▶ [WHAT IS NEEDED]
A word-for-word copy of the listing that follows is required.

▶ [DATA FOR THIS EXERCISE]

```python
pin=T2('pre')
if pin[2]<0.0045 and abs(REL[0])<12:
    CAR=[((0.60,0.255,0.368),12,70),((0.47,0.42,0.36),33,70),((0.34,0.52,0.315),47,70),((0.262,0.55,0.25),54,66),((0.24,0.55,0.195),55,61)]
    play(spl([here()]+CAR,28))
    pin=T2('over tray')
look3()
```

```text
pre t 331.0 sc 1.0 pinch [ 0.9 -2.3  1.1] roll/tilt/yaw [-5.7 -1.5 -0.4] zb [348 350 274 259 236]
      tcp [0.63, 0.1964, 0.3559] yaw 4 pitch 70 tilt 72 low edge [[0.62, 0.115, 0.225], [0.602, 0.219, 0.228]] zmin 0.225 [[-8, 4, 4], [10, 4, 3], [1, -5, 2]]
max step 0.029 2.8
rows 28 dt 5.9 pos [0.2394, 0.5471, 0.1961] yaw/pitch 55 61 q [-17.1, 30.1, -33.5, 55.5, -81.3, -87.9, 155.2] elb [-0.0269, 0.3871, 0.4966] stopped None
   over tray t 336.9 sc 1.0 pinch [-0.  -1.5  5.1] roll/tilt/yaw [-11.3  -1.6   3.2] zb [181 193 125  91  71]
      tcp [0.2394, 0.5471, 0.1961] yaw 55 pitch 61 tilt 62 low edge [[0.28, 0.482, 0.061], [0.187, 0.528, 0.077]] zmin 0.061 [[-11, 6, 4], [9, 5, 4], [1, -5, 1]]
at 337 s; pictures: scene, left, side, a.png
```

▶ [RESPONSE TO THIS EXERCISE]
```python
pin=T2('pre')
if pin[2]<0.0045 and abs(REL[0])<12:
    CAR=[((0.60,0.255,0.368),12,70),((0.47,0.42,0.36),33,70),((0.34,0.52,0.315),47,70),((0.262,0.55,0.25),54,66),((0.24,0.55,0.195),55,61)]
    play(spl([here()]+CAR,28))
    pin=T2('over tray')
look3()
```

```text
pre t 331.0 sc 1.0 pinch [ 0.9 -2.3  1.1] roll/tilt/yaw [-5.7 -1.5 -0.4] zb [348 350 274 259 236]
      tcp [0.63, 0.1964, 0.3559] yaw 4 pitch 70 tilt 72 low edge [[0.62, 0.115, 0.225], [0.602, 0.219, 0.228]] zmin 0.225 [[-8, 4, 4], [10, 4, 3], [1, -5, 2]]
max step 0.029 2.8
rows 28 dt 5.9 pos [0.2394, 0.5471, 0.1961] yaw/pitch 55 61 q [-17.1, 30.1, -33.5, 55.5, -81.3, -87.9, 155.2] elb [-0.0269, 0.3871, 0.4966] stopped None
   over tray t 336.9 sc 1.0 pinch [-0.  -1.5  5.1] roll/tilt/yaw [-11.3  -1.6   3.2] zb [181 193 125  91  71]
      tcp [0.2394, 0.5471, 0.1961] yaw 55 pitch 61 tilt 62 low edge [[0.28, 0.482, 0.061], [0.187, 0.528, 0.077]] zmin 0.061 [[-11, 6, 4], [9, 5, 4], [1, -5, 1]]
at 337 s; pictures: scene, left, side, a.png
```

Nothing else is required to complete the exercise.